To the casual observer, Glebe is a seemingly shapeless tract of suburban Sydney with no decipherable pattern. A triangular piece of land covering 240 hectares about two kilometres west of Sydney's central business district, Glebe is in many ways typical of inner-city suburbs in Western societies and, in common with other areas close to the city, it has narrow streets, back lanes, a range of house sizes and a diversity of architectural styles. [21] And like all places, it possesses three important features – some type of boundary, a place name, and its own individuality or uniqueness. Some localities have lost what made them distinctive places but Glebe has retained a strong sense of place. [22]

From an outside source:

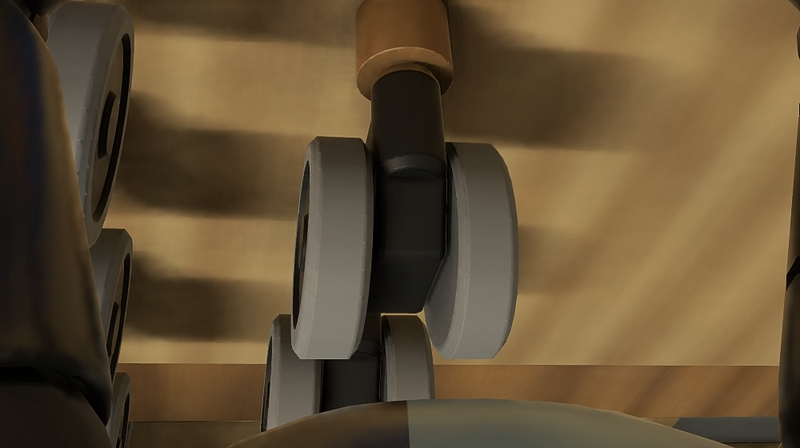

On the eve of the Great War, the Report of the Royal Commission for the Improvement of the City of Sydney and its Suburbs was a blanket condemnation of the pattern of life in inner Sydney, reinforcing the belief that the social and physical fabric of these areas were doomed to decay. [23] The word 'slum' was being used to describe the inner suburbs, delineating the territorial and social division between rich and poor. Like poverty itself, the label 'slum' has always been a relative thing, focussing on the decay of the physical fabric and the social image created. The existence of slums created a sense of uneasiness, because it challenged two strong assumptions about Australian society – that everyone made a comfortable living and that it was egalitarian. [24]

War, depression and relief

World War I was a time of trial and tragedy in Glebe. Etched in bronze in the foyer of Glebe Town Hall are the names of 792 local citizen soldiers who served overseas in the armed services. Traumatic as the war was in terms of personal grief and mourning (174 Glebe men died of wounds or were killed in action), the conflict also accelerated existing social, economic and political changes and exacerbated already entrenched divisions within society. [25] Mounting casualty lists turned simple patriotism at home into something much more grim and ugly; one symbol of xenophobic repression was the Glebe Anti-German League, which questioned the loyalty of anyone with a German name. [26] Two referendum campaigns, in October 1916 and December 1917, on the conscription of single men without dependants for war service, produced a revival of sectarian conflict and polarised the nation, and their defeat heightened tensions. And evangelical Protestants utilised the war to press for more temperance reform, inspired by the spirit of self-denial accompanying patriotic fervour, resulting in the introduction of 6 o'clock hotel closure in 1916. [27]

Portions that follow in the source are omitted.